All through the Psalms, we see David contending with his doubts about God. Whenever there’s a stanza of praise, it follows just as quickly with despair and confusion.

There are so many Psalms where David is singing in a flowery refrain of awe, but out of nowhere, he’ll say, “Do I not hate those who hate you, O LORD, and abhor those who rise up against you? I have nothing but hatred for them; I count them my enemies.”   It’s all going so well, until you turn the page. These are like cysts that swell over the canvas, so jarring and troubling that you won’t see them on coffee cups and Twitter.

David was really all over the place in his faith.

But just as much as David interrupts his own Psalms with rage and grief, these are rolled over by a sudden clarity of God’s goodness, like a splash of cold water for bruised, bent hands. Most of the Psalms have a Turn, an about-face resolve where David recalls the truth about God’s sovereignty.
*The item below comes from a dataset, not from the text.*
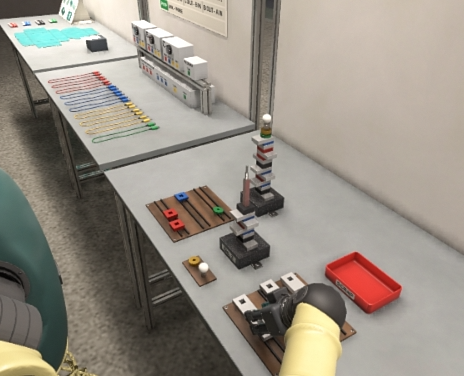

These upward Turns don’t solve the situation, but they break David’s fear and paralysis, and keep a terrible season of life from making him just as terrible.

These sharp Turns in the Psalms are a frail and feeble call to remember God in the midst of so much distress. The deepest of David was calling out to deep.
In David’s prayer-life, we see both severe drops into depression and sudden bolts of euphoria, and we find a point of dizzying tension.

David managed to live with both complete joy and complete sorrow at the same time. He had a foot in the heavens and a toe in the abyss. He had a frighteningly pessimistic view of the world in the worst of his questions, but he was absolutely optimistic about a God who was working all things together.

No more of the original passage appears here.